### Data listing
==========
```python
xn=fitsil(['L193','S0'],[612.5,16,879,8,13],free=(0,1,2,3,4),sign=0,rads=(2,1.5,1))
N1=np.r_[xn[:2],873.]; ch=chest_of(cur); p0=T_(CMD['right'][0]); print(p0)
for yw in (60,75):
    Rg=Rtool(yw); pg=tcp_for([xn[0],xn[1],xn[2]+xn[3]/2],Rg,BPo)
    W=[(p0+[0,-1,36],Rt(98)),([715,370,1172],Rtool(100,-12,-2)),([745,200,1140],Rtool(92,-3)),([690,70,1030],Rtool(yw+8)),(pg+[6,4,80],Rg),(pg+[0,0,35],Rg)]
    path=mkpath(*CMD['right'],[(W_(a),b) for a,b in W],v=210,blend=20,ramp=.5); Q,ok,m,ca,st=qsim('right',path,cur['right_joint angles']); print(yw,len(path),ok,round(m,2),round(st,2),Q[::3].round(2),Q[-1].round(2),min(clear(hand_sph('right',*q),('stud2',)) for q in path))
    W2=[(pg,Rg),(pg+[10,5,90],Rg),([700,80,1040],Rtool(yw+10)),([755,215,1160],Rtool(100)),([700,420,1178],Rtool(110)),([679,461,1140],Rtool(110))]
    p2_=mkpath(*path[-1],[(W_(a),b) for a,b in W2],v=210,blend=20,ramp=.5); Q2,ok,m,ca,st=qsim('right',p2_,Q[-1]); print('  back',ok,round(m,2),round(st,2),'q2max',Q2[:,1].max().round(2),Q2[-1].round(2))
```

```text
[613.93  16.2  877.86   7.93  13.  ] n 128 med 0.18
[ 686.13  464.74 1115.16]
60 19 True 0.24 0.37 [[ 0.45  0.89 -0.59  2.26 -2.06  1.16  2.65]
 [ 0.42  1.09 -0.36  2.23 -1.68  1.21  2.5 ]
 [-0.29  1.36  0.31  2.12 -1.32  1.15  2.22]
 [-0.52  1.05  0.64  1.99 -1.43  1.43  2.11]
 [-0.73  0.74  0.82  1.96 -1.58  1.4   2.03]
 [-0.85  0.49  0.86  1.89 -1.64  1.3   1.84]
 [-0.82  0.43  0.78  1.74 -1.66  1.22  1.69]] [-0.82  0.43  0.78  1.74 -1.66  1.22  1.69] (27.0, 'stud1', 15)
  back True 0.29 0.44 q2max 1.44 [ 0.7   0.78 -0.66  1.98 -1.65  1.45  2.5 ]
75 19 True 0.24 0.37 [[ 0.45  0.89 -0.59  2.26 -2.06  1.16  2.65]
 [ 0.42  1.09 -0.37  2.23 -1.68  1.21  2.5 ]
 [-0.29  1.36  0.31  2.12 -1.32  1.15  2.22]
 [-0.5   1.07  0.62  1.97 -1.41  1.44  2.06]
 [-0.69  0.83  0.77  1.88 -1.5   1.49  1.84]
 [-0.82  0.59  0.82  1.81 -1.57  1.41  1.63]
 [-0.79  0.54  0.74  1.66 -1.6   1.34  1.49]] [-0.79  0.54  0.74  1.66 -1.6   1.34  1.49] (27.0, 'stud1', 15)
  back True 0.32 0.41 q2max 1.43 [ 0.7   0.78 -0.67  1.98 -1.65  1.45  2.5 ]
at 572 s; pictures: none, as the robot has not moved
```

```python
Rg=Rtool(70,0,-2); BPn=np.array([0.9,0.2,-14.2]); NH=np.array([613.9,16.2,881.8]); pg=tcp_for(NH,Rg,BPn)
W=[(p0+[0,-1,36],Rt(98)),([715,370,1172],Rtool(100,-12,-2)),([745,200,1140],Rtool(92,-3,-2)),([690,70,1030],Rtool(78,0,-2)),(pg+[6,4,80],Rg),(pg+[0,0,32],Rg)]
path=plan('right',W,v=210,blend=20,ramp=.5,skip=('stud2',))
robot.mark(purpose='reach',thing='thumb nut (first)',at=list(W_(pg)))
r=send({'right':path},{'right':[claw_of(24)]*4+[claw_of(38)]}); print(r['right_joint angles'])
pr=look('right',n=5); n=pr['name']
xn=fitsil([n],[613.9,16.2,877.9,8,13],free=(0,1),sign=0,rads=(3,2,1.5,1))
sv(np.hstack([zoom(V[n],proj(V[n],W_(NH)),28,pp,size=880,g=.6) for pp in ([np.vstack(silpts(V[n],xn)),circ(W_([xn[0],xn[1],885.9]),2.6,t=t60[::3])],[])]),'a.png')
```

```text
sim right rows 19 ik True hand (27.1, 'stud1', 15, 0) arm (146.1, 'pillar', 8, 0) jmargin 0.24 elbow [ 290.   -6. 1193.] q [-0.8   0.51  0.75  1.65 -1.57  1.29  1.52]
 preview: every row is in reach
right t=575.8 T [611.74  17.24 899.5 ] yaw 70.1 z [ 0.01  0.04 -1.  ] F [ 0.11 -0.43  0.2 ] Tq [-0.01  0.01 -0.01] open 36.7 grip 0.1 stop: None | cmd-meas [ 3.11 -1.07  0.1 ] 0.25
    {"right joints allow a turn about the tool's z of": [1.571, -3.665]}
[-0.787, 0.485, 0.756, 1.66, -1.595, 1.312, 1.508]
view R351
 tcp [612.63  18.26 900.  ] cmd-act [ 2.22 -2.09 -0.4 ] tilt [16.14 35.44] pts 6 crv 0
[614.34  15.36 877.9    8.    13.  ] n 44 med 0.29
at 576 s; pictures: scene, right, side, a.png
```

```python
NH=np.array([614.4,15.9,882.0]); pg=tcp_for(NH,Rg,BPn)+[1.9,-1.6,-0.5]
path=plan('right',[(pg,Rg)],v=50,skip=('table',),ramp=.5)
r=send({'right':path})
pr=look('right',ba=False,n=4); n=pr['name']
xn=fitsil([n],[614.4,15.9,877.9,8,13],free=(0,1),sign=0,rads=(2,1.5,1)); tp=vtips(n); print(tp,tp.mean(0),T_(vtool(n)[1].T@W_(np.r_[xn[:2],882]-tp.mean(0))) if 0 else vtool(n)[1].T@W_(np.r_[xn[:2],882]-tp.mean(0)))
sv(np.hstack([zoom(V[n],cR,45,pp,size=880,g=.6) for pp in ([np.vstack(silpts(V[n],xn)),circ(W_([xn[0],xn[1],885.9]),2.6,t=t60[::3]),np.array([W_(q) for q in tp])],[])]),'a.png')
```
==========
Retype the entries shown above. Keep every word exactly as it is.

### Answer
```python
xn=fitsil(['L193','S0'],[612.5,16,879,8,13],free=(0,1,2,3,4),sign=0,rads=(2,1.5,1))
N1=np.r_[xn[:2],873.]; ch=chest_of(cur); p0=T_(CMD['right'][0]); print(p0)
for yw in (60,75):
    Rg=Rtool(yw); pg=tcp_for([xn[0],xn[1],xn[2]+xn[3]/2],Rg,BPo)
    W=[(p0+[0,-1,36],Rt(98)),([715,370,1172],Rtool(100,-12,-2)),([745,200,1140],Rtool(92,-3)),([690,70,1030],Rtool(yw+8)),(pg+[6,4,80],Rg),(pg+[0,0,35],Rg)]
    path=mkpath(*CMD['right'],[(W_(a),b) for a,b in W],v=210,blend=20,ramp=.5); Q,ok,m,ca,st=qsim('right',path,cur['right_joint angles']); print(yw,len(path),ok,round(m,2),round(st,2),Q[::3].round(2),Q[-1].round(2),min(clear(hand_sph('right',*q),('stud2',)) for q in path))
    W2=[(pg,Rg),(pg+[10,5,90],Rg),([700,80,1040],Rtool(yw+10)),([755,215,1160],Rtool(100)),([700,420,1178],Rtool(110)),([679,461,1140],Rtool(110))]
    p2_=mkpath(*path[-1],[(W_(a),b) for a,b in W2],v=210,blend=20,ramp=.5); Q2,ok,m,ca,st=qsim('right',p2_,Q[-1]); print('  back',ok,round(m,2),round(st,2),'q2max',Q2[:,1].max().round(2),Q2[-1].round(2))
```

```text
[613.93  16.2  877.86   7.93  13.  ] n 128 med 0.18
[ 686.13  464.74 1115.16]
60 19 True 0.24 0.37 [[ 0.45  0.89 -0.59  2.26 -2.06  1.16  2.65]
 [ 0.42  1.09 -0.36  2.23 -1.68  1.21  2.5 ]
 [-0.29  1.36  0.31  2.12 -1.32  1.15  2.22]
 [-0.52  1.05  0.64  1.99 -1.43  1.43  2.11]
 [-0.73  0.74  0.82  1.96 -1.58  1.4   2.03]
 [-0.85  0.49  0.86  1.89 -1.64  1.3   1.84]
 [-0.82  0.43  0.78  1.74 -1.66  1.22  1.69]] [-0.82  0.43  0.78  1.74 -1.66  1.22  1.69] (27.0, 'stud1', 15)
  back True 0.29 0.44 q2max 1.44 [ 0.7   0.78 -0.66  1.98 -1.65  1.45  2.5 ]
75 19 True 0.24 0.37 [[ 0.45  0.89 -0.59  2.26 -2.06  1.16  2.65]
 [ 0.42  1.09 -0.37  2.23 -1.68  1.21  2.5 ]
 [-0.29  1.36  0.31  2.12 -1.32  1.15  2.22]
 [-0.5   1.07  0.62  1.97 -1.41  1.44  2.06]
 [-0.69  0.83  0.77  1.88 -1.5   1.49  1.84]
 [-0.82  0.59  0.82  1.81 -1.57  1.41  1.63]
 [-0.79  0.54  0.74  1.66 -1.6   1.34  1.49]] [-0.79  0.54  0.74  1.66 -1.6   1.34  1.49] (27.0, 'stud1', 15)
  back True 0.32 0.41 q2max 1.43 [ 0.7   0.78 -0.67  1.98 -1.65  1.45  2.5 ]
at 572 s; pictures: none, as the robot has not moved
```

```python
Rg=Rtool(70,0,-2); BPn=np.array([0.9,0.2,-14.2]); NH=np.array([613.9,16.2,881.8]); pg=tcp_for(NH,Rg,BPn)
W=[(p0+[0,-1,36],Rt(98)),([715,370,1172],Rtool(100,-12,-2)),([745,200,1140],Rtool(92,-3,-2)),([690,70,1030],Rtool(78,0,-2)),(pg+[6,4,80],Rg),(pg+[0,0,32],Rg)]
path=plan('right',W,v=210,blend=20,ramp=.5,skip=('stud2',))
robot.mark(purpose='reach',thing='thumb nut (first)',at=list(W_(pg)))
r=send({'right':path},{'right':[claw_of(24)]*4+[claw_of(38)]}); print(r['right_joint angles'])
pr=look('right',n=5); n=pr['name']
xn=fitsil([n],[613.9,16.2,877.9,8,13],free=(0,1),sign=0,rads=(3,2,1.5,1))
sv(np.hstack([zoom(V[n],proj(V[n],W_(NH)),28,pp,size=880,g=.6) for pp in ([np.vstack(silpts(V[n],xn)),circ(W_([xn[0],xn[1],885.9]),2.6,t=t60[::3])],[])]),'a.png')
```

```text
sim right rows 19 ik True hand (27.1, 'stud1', 15, 0) arm (146.1, 'pillar', 8, 0) jmargin 0.24 elbow [ 290.   -6. 1193.] q [-0.8   0.51  0.75  1.65 -1.57  1.29  1.52]
 preview: every row is in reach
right t=575.8 T [611.74  17.24 899.5 ] yaw 70.1 z [ 0.01  0.04 -1.  ] F [ 0.11 -0.43  0.2 ] Tq [-0.01  0.01 -0.01] open 36.7 grip 0.1 stop: None | cmd-meas [ 3.11 -1.07  0.1 ] 0.25
    {"right joints allow a turn about the tool's z of": [1.571, -3.665]}
[-0.787, 0.485, 0.756, 1.66, -1.595, 1.312, 1.508]
view R351
 tcp [612.63  18.26 900.  ] cmd-act [ 2.22 -2.09 -0.4 ] tilt [16.14 35.44] pts 6 crv 0
[614.34  15.36 877.9    8.    13.  ] n 44 med 0.29
at 576 s; pictures: scene, right, side, a.png
```

```python
NH=np.array([614.4,15.9,882.0]); pg=tcp_for(NH,Rg,BPn)+[1.9,-1.6,-0.5]
path=plan('right',[(pg,Rg)],v=50,skip=('table',),ramp=.5)
r=send({'right':path})
pr=look('right',ba=False,n=4); n=pr['name']
xn=fitsil([n],[614.4,15.9,877.9,8,13],free=(0,1),sign=0,rads=(2,1.5,1)); tp=vtips(n); print(tp,tp.mean(0),T_(vtool(n)[1].T@W_(np.r_[xn[:2],882]-tp.mean(0))) if 0 else vtool(n)[1].T@W_(np.r_[xn[:2],882]-tp.mean(0)))
sv(np.hstack([zoom(V[n],cR,45,pp,size=880,g=.6) for pp in ([np.vstack(silpts(V[n],xn)),circ(W_([xn[0],xn[1],885.9]),2.6,t=t60[::3]),np.array([W_(q) for q in tp])],[])]),'a.png')
```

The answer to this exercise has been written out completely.